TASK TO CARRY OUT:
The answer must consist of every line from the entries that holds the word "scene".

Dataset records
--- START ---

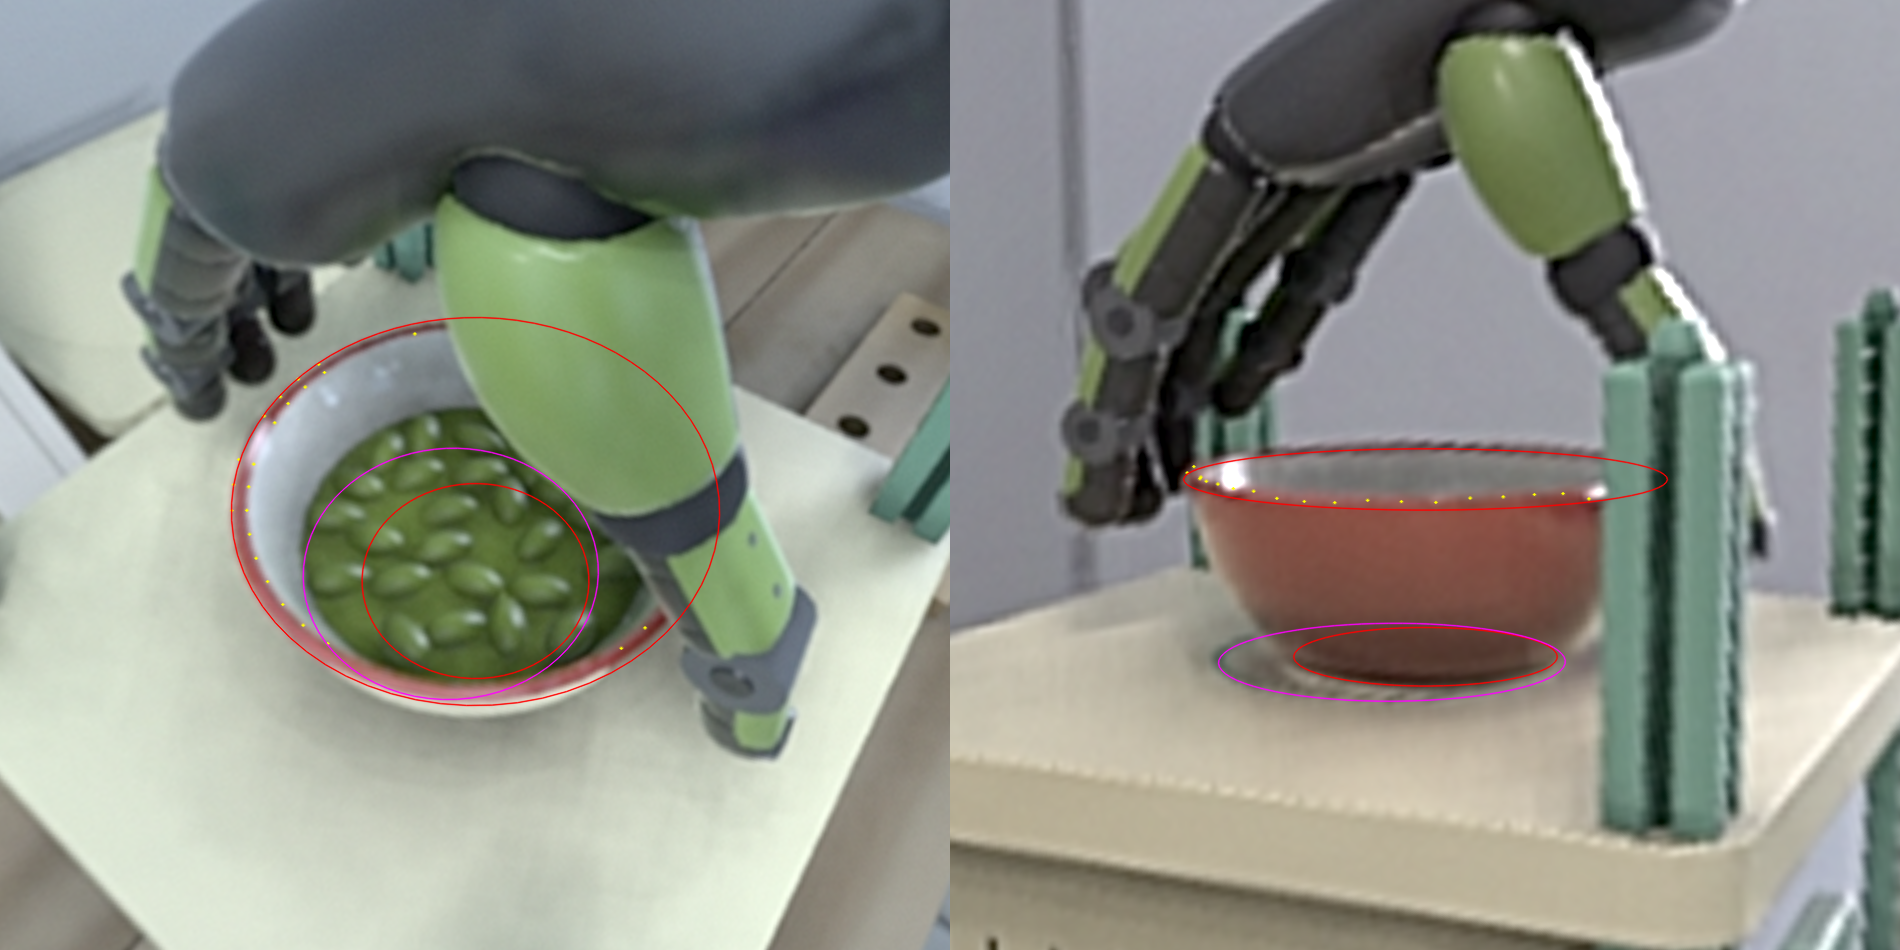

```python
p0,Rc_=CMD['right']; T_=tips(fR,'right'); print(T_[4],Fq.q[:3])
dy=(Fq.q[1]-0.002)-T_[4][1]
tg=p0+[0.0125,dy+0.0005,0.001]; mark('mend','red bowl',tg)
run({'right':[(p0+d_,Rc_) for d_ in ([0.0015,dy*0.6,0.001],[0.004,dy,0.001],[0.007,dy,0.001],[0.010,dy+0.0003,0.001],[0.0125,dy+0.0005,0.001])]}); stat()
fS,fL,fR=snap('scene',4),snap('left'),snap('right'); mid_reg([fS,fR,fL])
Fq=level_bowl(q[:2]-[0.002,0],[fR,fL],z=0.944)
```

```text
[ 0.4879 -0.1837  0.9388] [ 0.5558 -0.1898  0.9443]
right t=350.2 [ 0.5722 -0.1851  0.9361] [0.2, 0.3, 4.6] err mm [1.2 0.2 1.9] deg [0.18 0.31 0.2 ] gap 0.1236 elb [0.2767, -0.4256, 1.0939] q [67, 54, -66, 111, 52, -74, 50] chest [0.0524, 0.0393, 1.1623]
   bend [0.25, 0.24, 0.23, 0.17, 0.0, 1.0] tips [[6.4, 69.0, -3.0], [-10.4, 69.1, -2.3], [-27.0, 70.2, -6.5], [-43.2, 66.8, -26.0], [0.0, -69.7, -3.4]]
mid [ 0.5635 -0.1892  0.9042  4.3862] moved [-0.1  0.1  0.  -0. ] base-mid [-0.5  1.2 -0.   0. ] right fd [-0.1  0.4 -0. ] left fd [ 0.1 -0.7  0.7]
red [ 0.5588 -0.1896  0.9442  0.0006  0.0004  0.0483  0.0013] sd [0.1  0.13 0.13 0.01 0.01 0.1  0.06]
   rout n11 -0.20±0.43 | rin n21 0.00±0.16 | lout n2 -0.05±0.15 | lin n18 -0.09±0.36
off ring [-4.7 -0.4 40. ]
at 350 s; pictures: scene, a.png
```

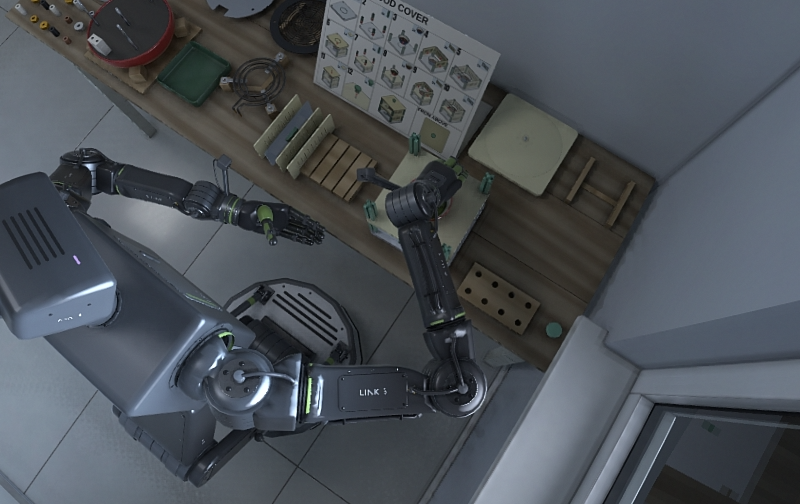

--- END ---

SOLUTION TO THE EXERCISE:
fS,fL,fR=snap('scene',4),snap('left'),snap('right'); mid_reg([fS,fR,fL])
at 350 s; pictures: scene, a.png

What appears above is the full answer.